Stimulation parameters
The FL-100 delivers 2 mA tDCS to the dorsolateral prefrontal cortex (DLPFC) — anode placement on the left DLPFC, cathode on the right DLPFC. Sessions are 30 minutes, typically 5× per week for the first 3 weeks, then 2–3× per week through week 10. The protocol is fixed by the FDA-cleared course; the device is not user-programmable.
Companion app
Bluetooth pairing with a Flow app running on iOS/Android. The app delivers structured guided sessions including behavioral therapy content. Some users describe the in-session guidance as overly simplified; others find it appropriate for users new to tDCS. App-store ratings: 4.4 iOS, 3.9 Android.
Side-effect profile
Most-reported side effects, consistent with the published trial: skin sensation under electrodes (burning, tingling) on a percentage of users; headache after sessions on a smaller percentage; rare worsening of mood during the early protocol period (which is also seen with antidepressant initiation).
3-Year Cost of Ownership
| Component | Cost |
|---|---|
| Flow FL-100 device + initial 10-week protocol | ~$500–$800 |
| Subscription / refills for ongoing use | varies by prescriber |
| Initial course (10 weeks) | ~$500–$800 |
Compare: Caputron Activadose Starter Kit ($300 consumer wellness — different category), foc.us v3 / Go Flow ($200 consumer wellness), professional clinic-administered tDCS (~$200/session × 20 sessions = $4,000+).

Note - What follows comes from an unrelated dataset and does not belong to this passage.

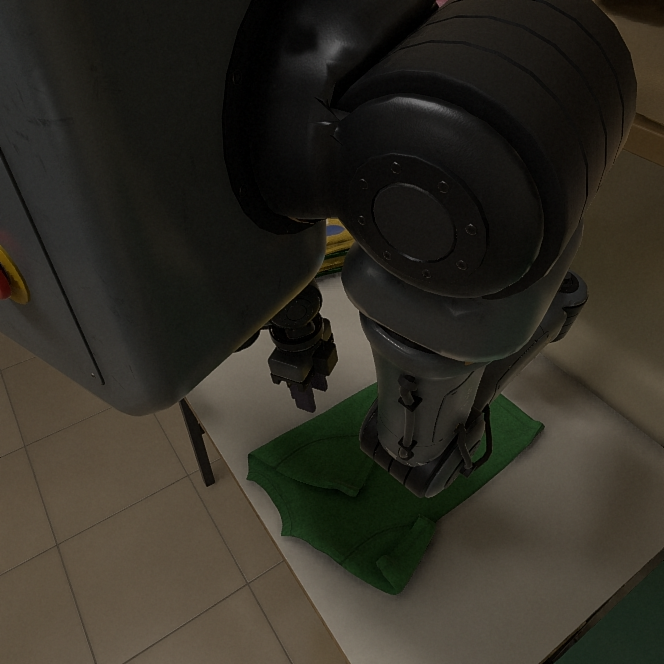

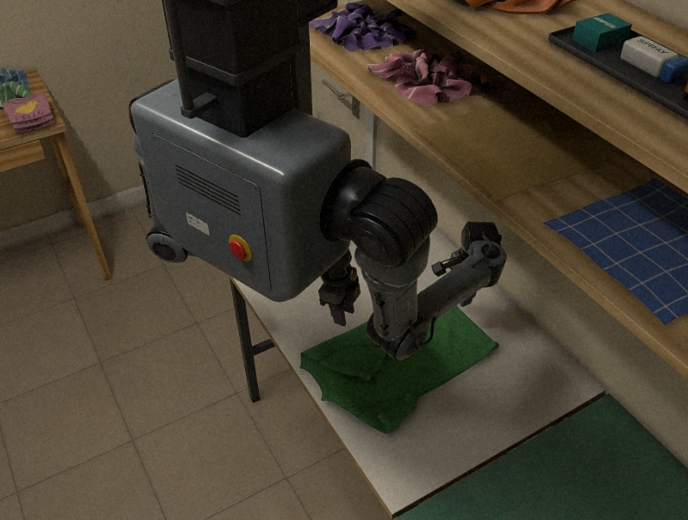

Flow’s pricing is at the consumer-tDCS top end but well below clinic-administered tDCS — and it’s the only at-home option with PMA approval for the depression indication.
Regulatory Status
FDA PMA Cleared (P230024, December 2025). PMA is the most rigorous FDA pathway for medical devices — substantively higher than 510(k). PMA requires safety AND efficacy evidence reviewed and approved by FDA. Flow is the only consumer-distributed tDCS device to hold a PMA for the major depressive disorder indication.
Verifiable directly on accessdata.fda.gov by searching the PMA number. This is the regulatory position that separates Flow from every other consumer tDCS — competitors operate under general-wellness policy without disease-treatment claims.
When Flow Makes Sense — And When It Doesn’t
Strong fit:
- You have moderate-to-severe major depressive disorder and a prescriber willing to evaluate Flow.
- You’re seeking a non-drug or adjunct-to-drug option with the strongest evidence base.
- You’re comfortable with the prescription-gated pathway and the structured 10-week protocol.
Weaker fit:
- You want tDCS for cognitive enhancement, focus, or general wellness — Flow is not approved for those uses, and consumer-wellness tDCS (Caputron, foc.us) is the appropriate product class.
- You’re not comfortable with prescription gating and the prescriber relationship.
- You can’t tolerate the protocol commitment (30 min × 5 days/week for 3 weeks).
Verdict: Recommended
Flow Neuroscience FL-100 earns the recommendation as the only FDA-PMA approved at-home tDCS for major depressive disorder. The Nature Medicine RCT, real-world 77%/57% improvement-and-remission data, and PMA regulatory position are unique in consumer neurostimulation. For depression patients with a willing prescriber, this is the most evidence-supported at-home option available.
The recommendation is conditional on use case: Flow is for treating depression, not for cognitive enhancement, focus, or general wellness. Buyers seeking the latter should evaluate consumer-wellness tDCS as a separate product class.
App guidance and customer-support friction are real but minor compared to the underlying clinical and regulatory position.
Changelog
- 2026-05-05: Initial review published based on FDA PMA P230024 file, Nature Medicine RCT, and Flow’s published real-world data. Hands-on current-output testing pending.